WONOGIRI — Gerai KDKMP yang sempat menjadi perhatian publik setelah diresmikan Presiden Prabowo Subianto di Wonogiri ternyata masih tutup hingga saat ini. Warga yang berharap bisa membeli minyak goreng dan bahan pangan murah dari gerai tersebut justru mendapati pintu masih terkunci.
Kepala Dinas Koperasi dan UKM Wonogiri, Sunardi, menyebutkan bahwa proses persiapan operasional gerai masih berjalan. "Masih ada beberapa sarana prasarana yang perlu dilengkapi. Selain itu, petugas yang akan menjaga gerai juga masih dalam proses pelatihan," ujarnya saat ditemui di kantornya, Selasa (11/2/2025).
Menurut Sunardi, gerai KDKMP di Wonogiri sebenarnya sudah menerima pasokan awal minyak goreng dan beberapa komoditas pangan.

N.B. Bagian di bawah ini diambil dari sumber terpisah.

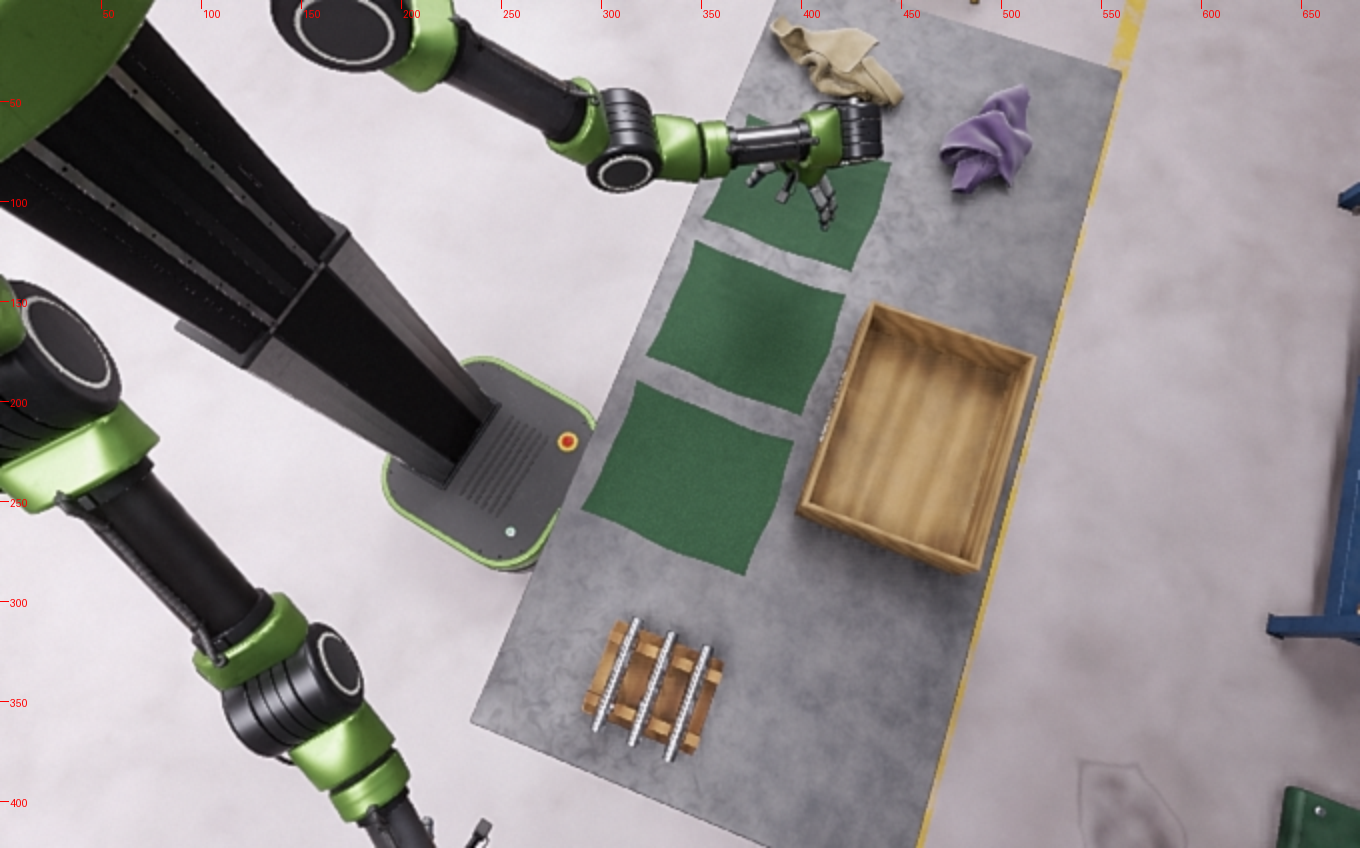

Namun, tanpa sarana penyimpanan yang memadai dan petugas yang terlatih, pihaknya tidak mau mengambil risiko membuka gerai sebelum semuanya siap.
Gerai KDKMP dirancang sebagai tempat masyarakat desa bisa membeli minyak goreng dengan harga di bawah pasar, serta bahan pokok lainnya seperti beras dan gula pasir. Program ini merupakan bagian dari upaya pemerintah menjaga stabilitas harga dan ketahanan pangan di tingkat desa.
Pembelian di gerai ini dibatasi untuk warga desa setempat yang terdaftar. Tujuannya agar subsidi tepat sasaran dan tidak dimanfaatkan oleh oknum pengecer. "Nantinya setiap pembeli akan menunjukkan kartu identitas atau kartu keluarga," tambah Sunardi.
Sejumlah warga di Kecamatan Wonogiri mengaku sudah mendengar kabar peresmian gerai tersebut. "Katanya sudah diresmikan presiden, tapi kok masih tutup? Padahal kami butuh minyak goreng murah," ujar Siti, seorang ibu rumah tangga di Kelurahan Giriwono.
Dinas berjanji akan mempercepat proses penyelesaian sarana prasarana dan pelatihan. "Kami targetkan dalam waktu dekat gerai sudah bisa beroperasi. Mohon kesabaran warga," kata Sunardi.
Belum ada kepastian tanggal pasti pembukaan gerai KDKMP di Wonogiri. Dinas masih menunggu seluruh persiapan rampung sebelum memberikan pengumuman resmi ke masyarakat.